Он открывает статью. В ней фотография могилы юмориста и заголовок белыми буквами на черном фоне: «ИСЧЕЗНОВЕНИЕ ДАРИУСА ВОЗНЯКА. НАШ УБОЙНЫЙ ДОКУМЕНТ. Эксклюзивное расследование Кристианы ТЕНАРДЬЕ, репортер – Флоран ПЕЛЛЕГРИНИ».
Лукреция Немрод опережает Исидора, открывшего было рот:
– Таково было жесткое условие публикации статьи. Кристиане Тенардье требовалось восстановить репутацию: все давно смеются, что она за всю жизнь не написала ни строчки.
– А Флоран Пеллегрини при чем? Он, что ли, автор статьи?
– Нет, я. Но эта Тенардье сказала, что под всеми серьезными криминальными расследованиями публика привыкла видеть подпись Флорана Пеллегрини. По ее выражению, «это залог достоверности».
– Понятно.
– Я упомянута в конце статьи.
Исидор замечает, что к двум подписям внизу страницы добавлено мелким курсивом, да еще в скобках: «Сбор материала: Лукреция Немрод».
– Это лучше, чем ничего. Там тридцать один лист, и мне в кои-то веки заплатили правильно. Даже очень правильно. Мне повысили ставку: теперь мне платят пятьдесят евро за лист.
Исидор молчит. Он быстро читает начало статьи.
– Это еще не все. Тенардье согласилась погасить все расходы: на рестораны, отели, бензин.
Ему не передается ее энтузиазм.
– Для главной статьи номера это минимум, – бросает он.
Лукреция продолжает:
– Кристиана Тенардье меня поздравила. Сказала даже, что подумает о моем переводе в штат. Пообещала поговорить об этом с руководством.
Научный журналист переворачивает страницу и спотыкается о подзаголовок: «ДАРИУС УМЕР ОТ СМЕХА НА СЦЕНЕ, КАК ВЕЛИКИЙ МОЛЬЕР В «МНИМОМ БОЛЬНОМ»».
– Это вы придумали?
– Нет, Пеллегрини.
– Ясно.
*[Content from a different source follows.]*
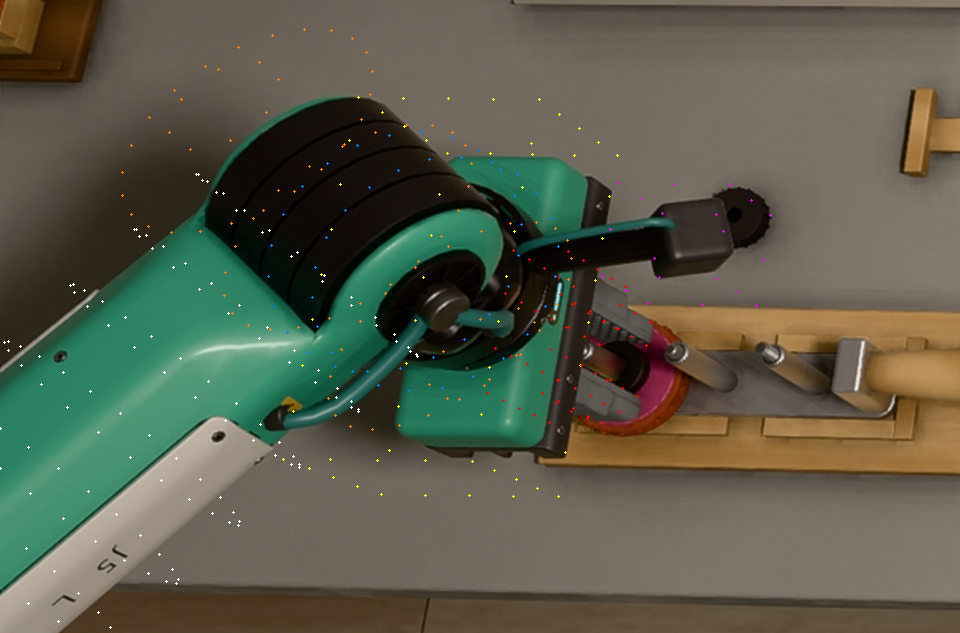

Великие артисты умирают на сцене, в разгар спектакля. Страдают, видите ли, жертвуя собой ради чужого развлечения. Какое геройство! Удачный поворот.
Он смеется надо мной! Он не слышал обещание Тенардье. Или думает, что она обманет. Почему ему обязательно надо все испортить?
Лукреция в раздражении пытается отнять у него журнал.
– Напрасно я пришла. Знала, что лучше не надо. Дальше вам лучше не читать.
– Наоборот, мне делается все интереснее.
– Нет, я сама вам расскажу. 1) Дариус горел на работе. 2) Ему удалось примирить поколения смехом. 3) Он искал и поощрял молодые таланты. 4) Он не следил за своим здоровьем, слишком был поглощен своей миссией – делать добро современникам. 5) Он искал абсолютную шутку, доходя в своей профессиональной требовательности до маниакальности. 6) Вероятно, из-за этой чрезмерной требовательности и поиска совершенства он и умер на сцене.